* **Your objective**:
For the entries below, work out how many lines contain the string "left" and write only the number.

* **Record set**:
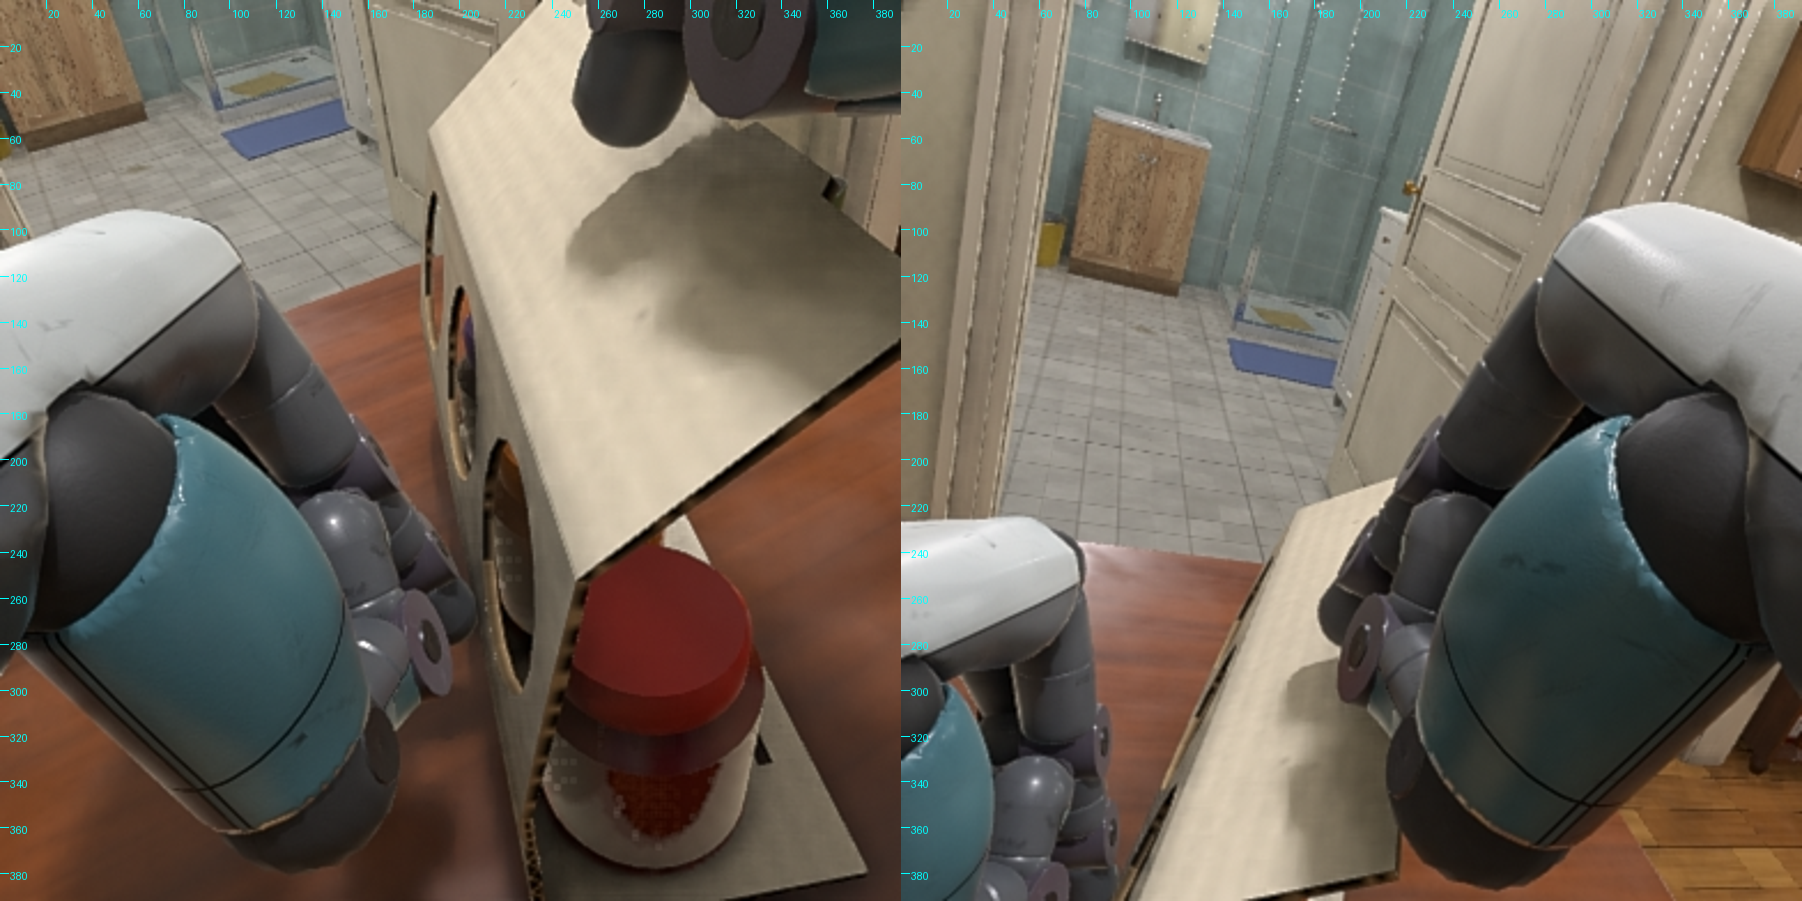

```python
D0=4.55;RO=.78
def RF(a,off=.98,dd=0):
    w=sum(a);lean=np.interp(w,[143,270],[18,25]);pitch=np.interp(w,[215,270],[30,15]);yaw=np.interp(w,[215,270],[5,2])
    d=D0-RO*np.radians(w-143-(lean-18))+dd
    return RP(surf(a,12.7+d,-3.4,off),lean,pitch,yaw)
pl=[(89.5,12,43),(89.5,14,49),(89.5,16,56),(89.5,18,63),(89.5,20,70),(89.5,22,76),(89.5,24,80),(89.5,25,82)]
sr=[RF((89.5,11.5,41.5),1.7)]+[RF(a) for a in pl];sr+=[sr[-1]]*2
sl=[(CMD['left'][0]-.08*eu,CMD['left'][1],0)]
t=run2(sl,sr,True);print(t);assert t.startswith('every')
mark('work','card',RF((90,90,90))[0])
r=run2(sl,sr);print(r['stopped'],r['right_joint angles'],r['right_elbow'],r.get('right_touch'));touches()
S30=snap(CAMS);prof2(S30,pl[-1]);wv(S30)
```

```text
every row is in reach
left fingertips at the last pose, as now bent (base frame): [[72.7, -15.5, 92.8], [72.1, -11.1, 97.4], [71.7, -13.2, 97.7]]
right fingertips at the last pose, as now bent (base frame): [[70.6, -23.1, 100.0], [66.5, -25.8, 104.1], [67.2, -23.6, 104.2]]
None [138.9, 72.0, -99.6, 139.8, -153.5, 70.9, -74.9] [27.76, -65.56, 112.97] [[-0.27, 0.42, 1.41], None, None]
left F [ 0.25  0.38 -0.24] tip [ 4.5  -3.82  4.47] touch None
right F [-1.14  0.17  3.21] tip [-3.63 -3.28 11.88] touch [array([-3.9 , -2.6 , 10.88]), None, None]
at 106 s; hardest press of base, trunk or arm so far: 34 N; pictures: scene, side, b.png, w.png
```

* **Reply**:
3